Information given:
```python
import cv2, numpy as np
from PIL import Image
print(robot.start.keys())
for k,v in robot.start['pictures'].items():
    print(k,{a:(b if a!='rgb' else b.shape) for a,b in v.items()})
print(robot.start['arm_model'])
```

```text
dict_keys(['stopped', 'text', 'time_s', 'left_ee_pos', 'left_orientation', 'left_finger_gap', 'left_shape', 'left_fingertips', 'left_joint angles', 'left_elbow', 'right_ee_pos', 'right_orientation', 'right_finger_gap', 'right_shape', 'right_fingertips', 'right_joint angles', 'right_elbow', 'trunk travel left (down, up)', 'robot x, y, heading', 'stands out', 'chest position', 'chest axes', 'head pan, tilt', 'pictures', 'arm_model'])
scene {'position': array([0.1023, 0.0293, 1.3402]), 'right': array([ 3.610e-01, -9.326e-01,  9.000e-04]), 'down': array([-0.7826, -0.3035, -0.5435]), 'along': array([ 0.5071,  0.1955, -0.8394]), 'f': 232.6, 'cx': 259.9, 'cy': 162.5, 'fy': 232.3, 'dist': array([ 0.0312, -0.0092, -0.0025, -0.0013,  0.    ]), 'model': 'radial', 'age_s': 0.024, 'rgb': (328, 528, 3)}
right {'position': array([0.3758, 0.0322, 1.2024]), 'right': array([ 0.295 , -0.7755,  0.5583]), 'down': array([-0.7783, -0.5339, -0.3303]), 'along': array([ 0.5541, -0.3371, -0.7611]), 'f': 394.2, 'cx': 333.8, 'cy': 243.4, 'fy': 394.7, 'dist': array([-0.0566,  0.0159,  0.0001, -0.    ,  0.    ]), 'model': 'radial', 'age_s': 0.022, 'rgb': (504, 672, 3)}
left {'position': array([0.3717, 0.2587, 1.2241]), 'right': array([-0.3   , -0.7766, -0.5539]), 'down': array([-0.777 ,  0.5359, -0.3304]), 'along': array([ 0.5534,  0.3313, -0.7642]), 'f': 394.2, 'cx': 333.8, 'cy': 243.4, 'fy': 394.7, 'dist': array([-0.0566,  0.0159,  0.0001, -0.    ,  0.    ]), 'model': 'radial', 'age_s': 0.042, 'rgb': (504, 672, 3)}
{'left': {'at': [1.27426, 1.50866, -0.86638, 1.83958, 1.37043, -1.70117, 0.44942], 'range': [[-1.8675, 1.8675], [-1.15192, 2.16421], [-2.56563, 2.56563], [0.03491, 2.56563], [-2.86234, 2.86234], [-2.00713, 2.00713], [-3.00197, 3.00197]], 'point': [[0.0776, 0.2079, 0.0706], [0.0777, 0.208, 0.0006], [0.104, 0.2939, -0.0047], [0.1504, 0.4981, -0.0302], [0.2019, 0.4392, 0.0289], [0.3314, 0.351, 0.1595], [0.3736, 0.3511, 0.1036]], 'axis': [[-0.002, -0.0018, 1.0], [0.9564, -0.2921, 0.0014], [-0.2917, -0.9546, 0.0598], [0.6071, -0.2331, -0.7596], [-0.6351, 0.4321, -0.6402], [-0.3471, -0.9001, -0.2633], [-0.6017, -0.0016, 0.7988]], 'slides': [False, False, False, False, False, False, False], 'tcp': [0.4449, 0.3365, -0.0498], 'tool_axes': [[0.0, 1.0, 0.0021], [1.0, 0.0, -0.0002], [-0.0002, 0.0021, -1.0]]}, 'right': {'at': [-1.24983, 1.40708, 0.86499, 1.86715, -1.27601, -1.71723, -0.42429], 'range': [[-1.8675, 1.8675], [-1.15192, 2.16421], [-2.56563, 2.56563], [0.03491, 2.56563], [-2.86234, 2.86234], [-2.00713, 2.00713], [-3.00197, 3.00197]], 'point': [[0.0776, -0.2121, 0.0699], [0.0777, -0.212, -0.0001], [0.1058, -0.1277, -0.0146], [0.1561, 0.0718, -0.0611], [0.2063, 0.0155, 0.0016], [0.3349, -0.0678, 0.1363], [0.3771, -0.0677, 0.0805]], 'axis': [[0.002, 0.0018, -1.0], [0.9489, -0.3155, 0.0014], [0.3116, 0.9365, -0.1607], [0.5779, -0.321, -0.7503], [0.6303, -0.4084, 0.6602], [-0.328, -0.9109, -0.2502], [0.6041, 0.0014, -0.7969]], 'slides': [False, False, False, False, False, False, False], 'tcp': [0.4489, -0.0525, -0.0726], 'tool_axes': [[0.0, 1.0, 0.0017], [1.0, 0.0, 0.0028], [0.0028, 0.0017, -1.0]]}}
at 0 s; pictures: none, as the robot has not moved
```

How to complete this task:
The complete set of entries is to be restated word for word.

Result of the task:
```python
import cv2, numpy as np
from PIL import Image
print(robot.start.keys())
for k,v in robot.start['pictures'].items():
    print(k,{a:(b if a!='rgb' else b.shape) for a,b in v.items()})
print(robot.start['arm_model'])
```

```text
dict_keys(['stopped', 'text', 'time_s', 'left_ee_pos', 'left_orientation', 'left_finger_gap', 'left_shape', 'left_fingertips', 'left_joint angles', 'left_elbow', 'right_ee_pos', 'right_orientation', 'right_finger_gap', 'right_shape', 'right_fingertips', 'right_joint angles', 'right_elbow', 'trunk travel left (down, up)', 'robot x, y, heading', 'stands out', 'chest position', 'chest axes', 'head pan, tilt', 'pictures', 'arm_model'])
scene {'position': array([0.1023, 0.0293, 1.3402]), 'right': array([ 3.610e-01, -9.326e-01,  9.000e-04]), 'down': array([-0.7826, -0.3035, -0.5435]), 'along': array([ 0.5071,  0.1955, -0.8394]), 'f': 232.6, 'cx': 259.9, 'cy': 162.5, 'fy': 232.3, 'dist': array([ 0.0312, -0.0092, -0.0025, -0.0013,  0.    ]), 'model': 'radial', 'age_s': 0.024, 'rgb': (328, 528, 3)}
right {'position': array([0.3758, 0.0322, 1.2024]), 'right': array([ 0.295 , -0.7755,  0.5583]), 'down': array([-0.7783, -0.5339, -0.3303]), 'along': array([ 0.5541, -0.3371, -0.7611]), 'f': 394.2, 'cx': 333.8, 'cy': 243.4, 'fy': 394.7, 'dist': array([-0.0566,  0.0159,  0.0001, -0.    ,  0.    ]), 'model': 'radial', 'age_s': 0.022, 'rgb': (504, 672, 3)}
left {'position': array([0.3717, 0.2587, 1.2241]), 'right': array([-0.3   , -0.7766, -0.5539]), 'down': array([-0.777 ,  0.5359, -0.3304]), 'along': array([ 0.5534,  0.3313, -0.7642]), 'f': 394.2, 'cx': 333.8, 'cy': 243.4, 'fy': 394.7, 'dist': array([-0.0566,  0.0159,  0.0001, -0.    ,  0.    ]), 'model': 'radial', 'age_s': 0.042, 'rgb': (504, 672, 3)}
{'left': {'at': [1.27426, 1.50866, -0.86638, 1.83958, 1.37043, -1.70117, 0.44942], 'range': [[-1.8675, 1.8675], [-1.15192, 2.16421], [-2.56563, 2.56563], [0.03491, 2.56563], [-2.86234, 2.86234], [-2.00713, 2.00713], [-3.00197, 3.00197]], 'point': [[0.0776, 0.2079, 0.0706], [0.0777, 0.208, 0.0006], [0.104, 0.2939, -0.0047], [0.1504, 0.4981, -0.0302], [0.2019, 0.4392, 0.0289], [0.3314, 0.351, 0.1595], [0.3736, 0.3511, 0.1036]], 'axis': [[-0.002, -0.0018, 1.0], [0.9564, -0.2921, 0.0014], [-0.2917, -0.9546, 0.0598], [0.6071, -0.2331, -0.7596], [-0.6351, 0.4321, -0.6402], [-0.3471, -0.9001, -0.2633], [-0.6017, -0.0016, 0.7988]], 'slides': [False, False, False, False, False, False, False], 'tcp': [0.4449, 0.3365, -0.0498], 'tool_axes': [[0.0, 1.0, 0.0021], [1.0, 0.0, -0.0002], [-0.0002, 0.0021, -1.0]]}, 'right': {'at': [-1.24983, 1.40708, 0.86499, 1.86715, -1.27601, -1.71723, -0.42429], 'range': [[-1.8675, 1.8675], [-1.15192, 2.16421], [-2.56563, 2.56563], [0.03491, 2.56563], [-2.86234, 2.86234], [-2.00713, 2.00713], [-3.00197, 3.00197]], 'point': [[0.0776, -0.2121, 0.0699], [0.0777, -0.212, -0.0001], [0.1058, -0.1277, -0.0146], [0.1561, 0.0718, -0.0611], [0.2063, 0.0155, 0.0016], [0.3349, -0.0678, 0.1363], [0.3771, -0.0677, 0.0805]], 'axis': [[0.002, 0.0018, -1.0], [0.9489, -0.3155, 0.0014], [0.3116, 0.9365, -0.1607], [0.5779, -0.321, -0.7503], [0.6303, -0.4084, 0.6602], [-0.328, -0.9109, -0.2502], [0.6041, 0.0014, -0.7969]], 'slides': [False, False, False, False, False, False, False], 'tcp': [0.4489, -0.0525, -0.0726], 'tool_axes': [[0.0, 1.0, 0.0017], [1.0, 0.0, 0.0028], [0.0028, 0.0017, -1.0]]}}
at 0 s; pictures: none, as the robot has not moved
```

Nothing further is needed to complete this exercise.